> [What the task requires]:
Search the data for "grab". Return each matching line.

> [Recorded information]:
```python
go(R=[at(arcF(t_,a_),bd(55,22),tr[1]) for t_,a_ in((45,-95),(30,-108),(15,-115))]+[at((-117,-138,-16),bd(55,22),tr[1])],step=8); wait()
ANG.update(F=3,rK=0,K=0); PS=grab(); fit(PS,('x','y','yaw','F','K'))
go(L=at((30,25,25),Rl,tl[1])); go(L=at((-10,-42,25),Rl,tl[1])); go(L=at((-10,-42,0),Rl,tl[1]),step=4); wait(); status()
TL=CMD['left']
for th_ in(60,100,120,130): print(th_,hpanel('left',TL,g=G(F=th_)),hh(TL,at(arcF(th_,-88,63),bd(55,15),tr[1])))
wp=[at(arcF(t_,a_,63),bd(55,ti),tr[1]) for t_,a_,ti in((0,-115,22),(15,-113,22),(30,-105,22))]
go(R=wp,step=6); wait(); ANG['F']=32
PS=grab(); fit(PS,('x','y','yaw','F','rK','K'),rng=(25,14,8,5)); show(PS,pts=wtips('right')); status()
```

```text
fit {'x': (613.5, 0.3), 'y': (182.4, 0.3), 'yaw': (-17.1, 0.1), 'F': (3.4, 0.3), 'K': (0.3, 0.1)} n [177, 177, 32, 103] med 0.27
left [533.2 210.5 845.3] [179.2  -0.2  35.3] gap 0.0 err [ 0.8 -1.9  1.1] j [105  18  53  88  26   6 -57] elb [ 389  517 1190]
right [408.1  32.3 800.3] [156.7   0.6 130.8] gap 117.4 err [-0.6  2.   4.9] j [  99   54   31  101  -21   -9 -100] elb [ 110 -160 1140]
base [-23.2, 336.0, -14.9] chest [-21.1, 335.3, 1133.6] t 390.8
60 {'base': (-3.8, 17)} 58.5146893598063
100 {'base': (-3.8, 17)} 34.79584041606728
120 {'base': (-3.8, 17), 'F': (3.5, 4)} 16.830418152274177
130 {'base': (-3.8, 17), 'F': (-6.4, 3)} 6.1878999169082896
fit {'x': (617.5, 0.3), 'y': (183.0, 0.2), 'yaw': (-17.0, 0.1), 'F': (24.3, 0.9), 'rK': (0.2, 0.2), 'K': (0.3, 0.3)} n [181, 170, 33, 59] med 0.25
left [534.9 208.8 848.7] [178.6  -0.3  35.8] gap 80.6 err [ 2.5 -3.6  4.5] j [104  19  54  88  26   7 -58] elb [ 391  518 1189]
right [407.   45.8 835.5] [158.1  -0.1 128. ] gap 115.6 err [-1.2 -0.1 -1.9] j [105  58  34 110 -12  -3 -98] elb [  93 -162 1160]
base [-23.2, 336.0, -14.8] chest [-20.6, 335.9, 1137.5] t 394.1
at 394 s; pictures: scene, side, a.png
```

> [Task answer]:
ANG.update(F=3,rK=0,K=0); PS=grab(); fit(PS,('x','y','yaw','F','K'))
PS=grab(); fit(PS,('x','y','yaw','F','rK','K'),rng=(25,14,8,5)); show(PS,pts=wtips('right')); status()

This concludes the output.